Теперь старый лис Мазнин начинает издалека; звонит и вздыхает:

- Я тут должен съездить в издательство, кое-что отвезти, получить небольшую денежку, но пить не будем… Только по чашке кофе. Просто посидим, поговорим, давно не виделись…

Встречаемся у метро и он - жалко так, словно мальчишка, шмыгая носом:

- Зайдем в магазинчик, купим бутылочку пивка. Всего одну, или по одной…

Заходим, он говорит продавщице про пиво и, немного помявшись, тише добавляет:

- …И бутылку водки.

Напоминаешь ему про уговор, говоришь, что выпьешь с кем угодно, только не с ним, что не можешь брать грех на душу, а он успокаивает:

- Всю пить не будем, только по мерзавчику, самую малость, по граммульке, даю слово…

Естественно, в ЦДЛ заводится, подсаживается то к одним, то к другим - ему все рады (это называется "Игорь пошел по столам").

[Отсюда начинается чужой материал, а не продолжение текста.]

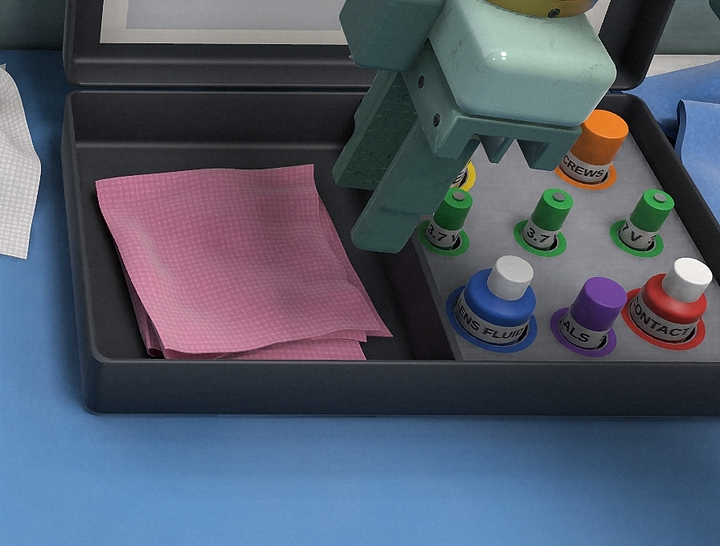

Прячь не прячь от него бутылку - он свое наберет и уже, развеселый, "строит храмы". И даже будучи сильно пьяным, говорит прекрасные вещи и чисто, его язык никогда не заплетается и голова работает как надо, а выходя из ЦДЛ отмечает каждую красивую женщину, по-прежнему в каждой видит чудо - подходит, приглашает в наш клуб… Случалось, выпивши попадал в переделки. Однажды в загородном кафе Голицыно нагрубил собутыльникам, его избили и он долго отлеживался в больнице. В другой раз грохнулся и сломал руку. А то и вовсе выкинул номер: жена заперла его в квартире, чтобы не ездил в ЦДЛ, но если он на что намылился, его не остановить - он, тучный (стокилограммовый) и малоспортивный, решил прыгнуть с балкона (со второго этажа), свалился, как мешок с мукой и повредил позвоночник - месяца два ходил в корсете. Такой отважный мужичок.